Mucho, demasiado quizá, se ha escrito, filmado y especulado alrededor de la monarquía británica. Se trata de una institución que despierta repudio y admiración en partes iguales. Según una encuesta reciente de la plataforma YouGov, 41% de los jóvenes británicos desearían abolir la monarquía en contra de 31% que está a favor de que siga existiendo. Sin embargo, y según una encuesta de IPSOS de junio de este año, el reinado de Isabel II contaba con un 86% de aprobación.
Desde hace décadas, la existencia de esta figura institucional ha divido al Reino Unido y le ha valido una que otra burla y crítica de sus congéneres europeos, de aquellos que no tienen monarquía desde luego.
Para muchos, es inaudito que en pleno 2022 siga existiendo este grado de fascinación por los descendientes de la casa de Windsor, que se siga derramando tinta y cubriendo amplios espacios en medios y redes sociales para dar cobertura a la vida de la familia real y ahora, al deceso de la monarca más longeva del Reino Unido.
Elizabeth Alexandra Mary nació el 21 de abril de 1926, y si su tío, el Rey Eduardo VIII no hubiera abdicado el trono por seguir a una mujer que no contaba con el beneplácito de la Corona, la hija de quien después sería Jorge VI, nunca hubiera sido la soberana del Reino Unido.
Y vaya siglo, o más bien siglos, los que le tocó vivir a la monarca. Llegó al trono cuando las monarquías languidecían por toda Europa y los sistemas democráticos e independencias de las colonias europeas comenzaban a empujar un nuevo orden político en el que las monarquías ya no tenían mucha razón de ser.

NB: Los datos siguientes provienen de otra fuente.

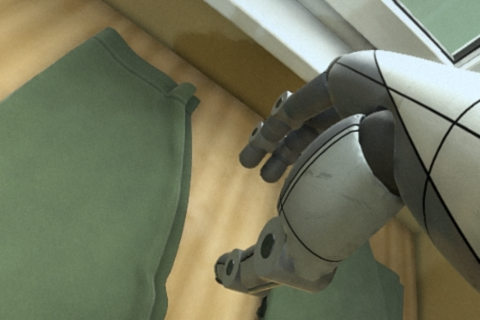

Isabel II recibió los pedazos de un imperio reorganizado en una figura llamada Commonwealth (Mancomunidad, en español), ahora integrada por 54 estados independientes y semiindependientes. La soberana dedicó gran parte de su vida a este proyecto, último resquicio de la grandeza de su país, que en el siglo XX, salvo en el contexto de la Segunda Guerra Mundial, perdió la posición protagónica de la que gozó en la centuria anterior.
Instruida por Winston Churchill en sus primeros años como monarca, a Isabel II le tocó afrontar durante casi todo su reinado las constantes amenazas a la existencia de su familia, el ascenso y caída de la URSS, la llegada del hombre a la luna, el asesinato de Kennedy, la revolución sexual, el apartheid en Sudáfrica, convivir con la primer mujer primer ministro en la historia del Reino Unido, Margaret Thatcher, y afrontar el torbellino mediático en el que se convertiría la princesa de Gales, Diana Spencer, cuyo fatídico final puso todo el foco en la soberana y amenazó como nunca antes la estabilidad de la familia real.

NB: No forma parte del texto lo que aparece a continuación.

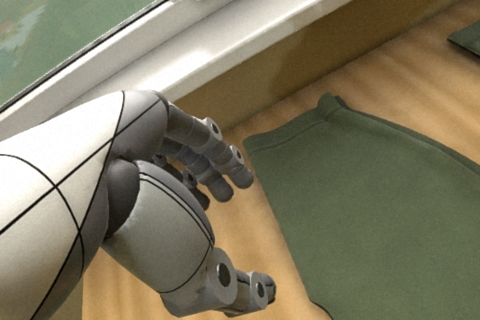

Aún sin superar el trago amargo que supuso la muerte de Lady Di, los divorcios de varios de su vástagos, el arribo del nuevo siglo, la consolidación del internet, la llegada de las redes sociales, nuevas crisis económicas y guerras, aun cuando el mundo empezaba a experimentar una ola de despertar social respecto a las minorías y la desigualdad, la institución monárquica de la Gran Bretaña parecía infalible a las embestidas de la modernidad y los escándalos y reveses de los integrantes de la familia real.
Y la clave de esto quizá estribe en la profunda convicción de servicio público de la reina.
Se aferró a comprometerse con el servicio y la defensa de la constitución, entendió su papel imparcial lejos y cerca de la política. Sabedora de su poder, se apartó de tentaciones propias de su investidura. Su compromiso con las reglas y las normas las llevó a las últimas consecuencias, y hasta el último aliento cumplió su visión sobre su responsabilidad. Isabel II, más allá de cualquier otra cosa, testigo del siglo XX y XXI, deja como legado el valor que tienen la congruencia, la constancia y el compromiso sobre servir al pie de la letra y conforme a la ley a una nación. No es casual pues, frente al desencanto de monarcas y gobernantes, que en Londres kilómetros de filas de ciudadanos se agolpen para rendir tributo y agradecimiento al trabajo de su Reina.
Tan solo unos meses después de cumplir 70 años en el trono, Isabel II muere dejando tras de sí, no solo la historia de todo un país durante casi una centuria: la ausencia de su popular y a veces controvertida figura dejará en el aire muchas preguntas sobre el futuro de su familia, de la institución que salvaguardan, del liderazgo de la Corona británica y de su propio país, que ahora pierde quizá al que era el elemento más sólido que los cohesionaba, por lo menos en lo institucional.
No hay duda de que su reinado será uno de los más importantes de la historia. Que descanse en paz.